Time Magazine recognises the shift in information dynamics in our society made possible through computers. This is a bittersweet transition - who's driving the bus in society is something that's shifted as a response to many factors, from enabling technologies (this shift), philosophical advances (a la Adam Smith and Karl Marx), altered labour efficiencies and societal/political needs (Feudalism), etc etc. Each social arrangement has vanguards, rebels, advantages and disadvantages. One of the things I'm most concerned about in this particular shift is whether the opportunity given for greater social equality is used to bring it on average up to a new level or causes everything to sink to the least common denominator. This always was a problem for democracy in the past - I have come to understand that democracy-as-republic-with-statesmen-as-leaders is more healthy than democracy-as-representative-with-politicians-to-represent (whatever terms you might like for these things). Whether this is the age of quality-from-wide-nets-and-meritocracy or mob-rule-and-decreased-meaning-through-populism-and-voting remains to be seen. I am on the side of learning, not entitlement. I hope you, my dear readers, are as well. It is, regardless, an exciting time. All these dashes make me feel very French.

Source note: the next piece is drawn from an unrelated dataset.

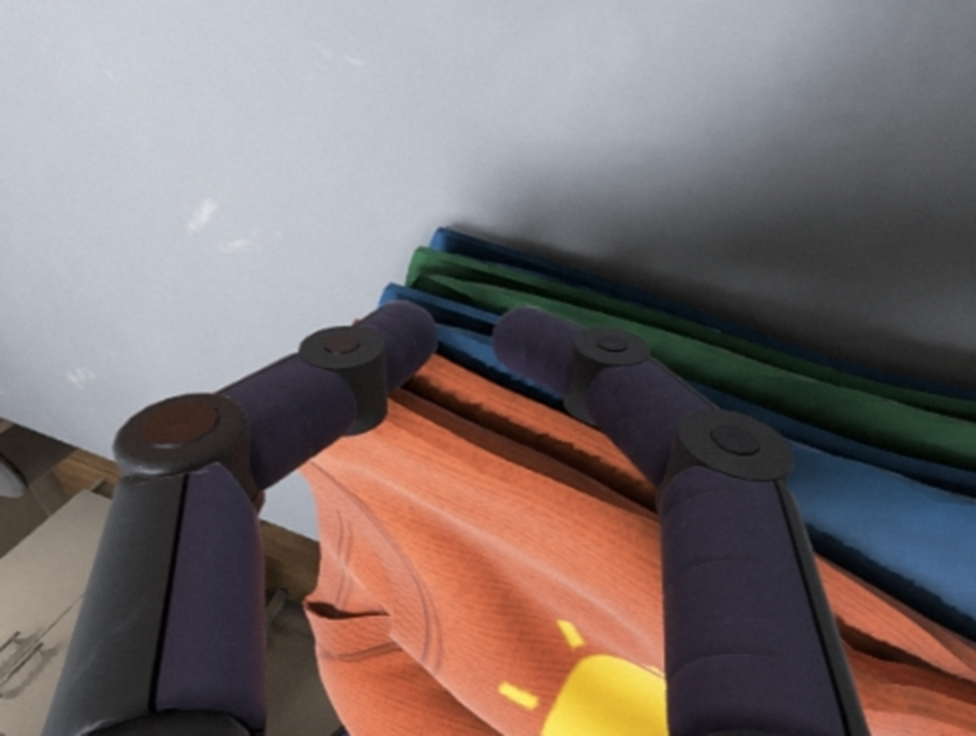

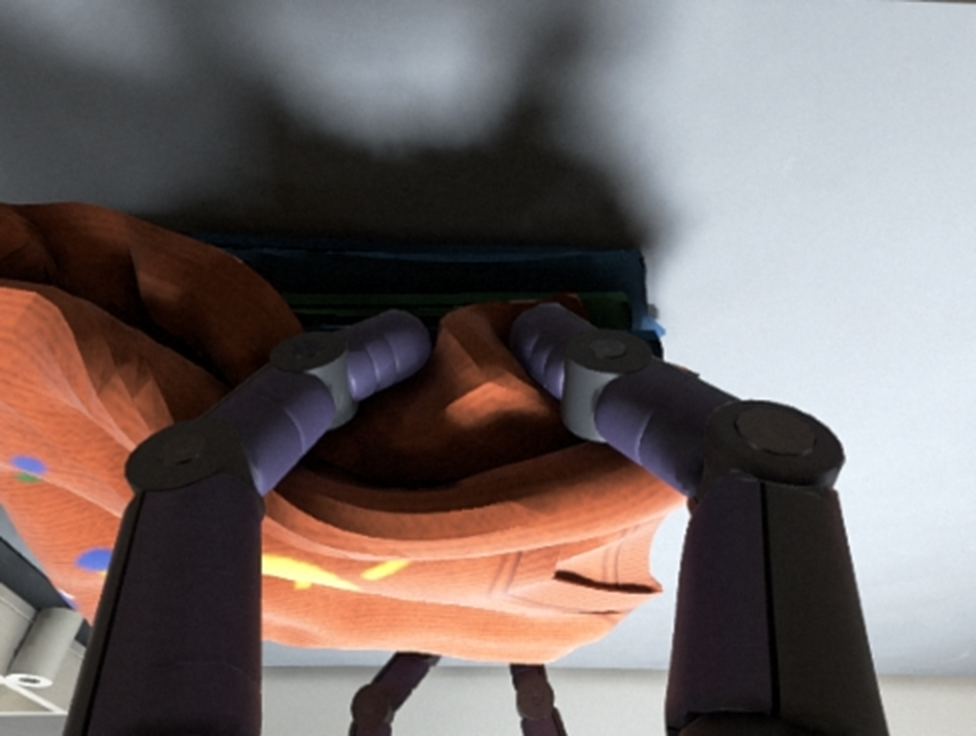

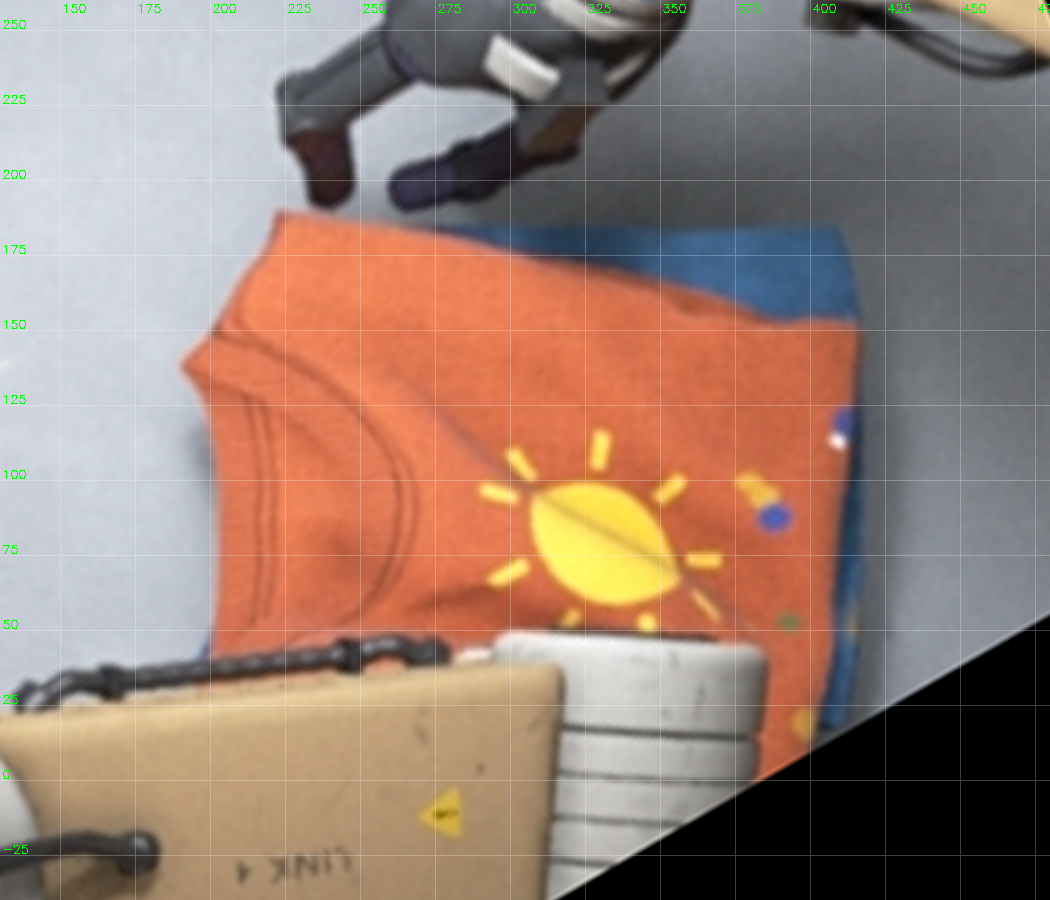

I appear to be embroiled in a bit of irony at the moment, and might find myself jumping through some hoops to honour a committment I made to someone. Sigh. I may be consequently a bit hard to contact for the next few days.

Some interesting things:

I've recently been thinking about small/dying languages/cultures (from the European Union's efforts to save/revive Gaelic and similar to the United States efforts to fund preservation of Amerindian languages and culture) - is it worth it? How does this compare to cultures that have factions that are actively aiming for assimilation (including, bizarrely, South Korea)? Part of what made France a powerful nation was a serious effort to standardise and universalise (through France, anyhow) the French language - nationalism and universality of language paved the way for cultural dominance and growth, and this naturally cost other languages/dialects significant ground. I wonder at the cost of these revival efforts, both in deep mutual comprehensibility with the rest of society and in the likelihood of learning even more distant languages.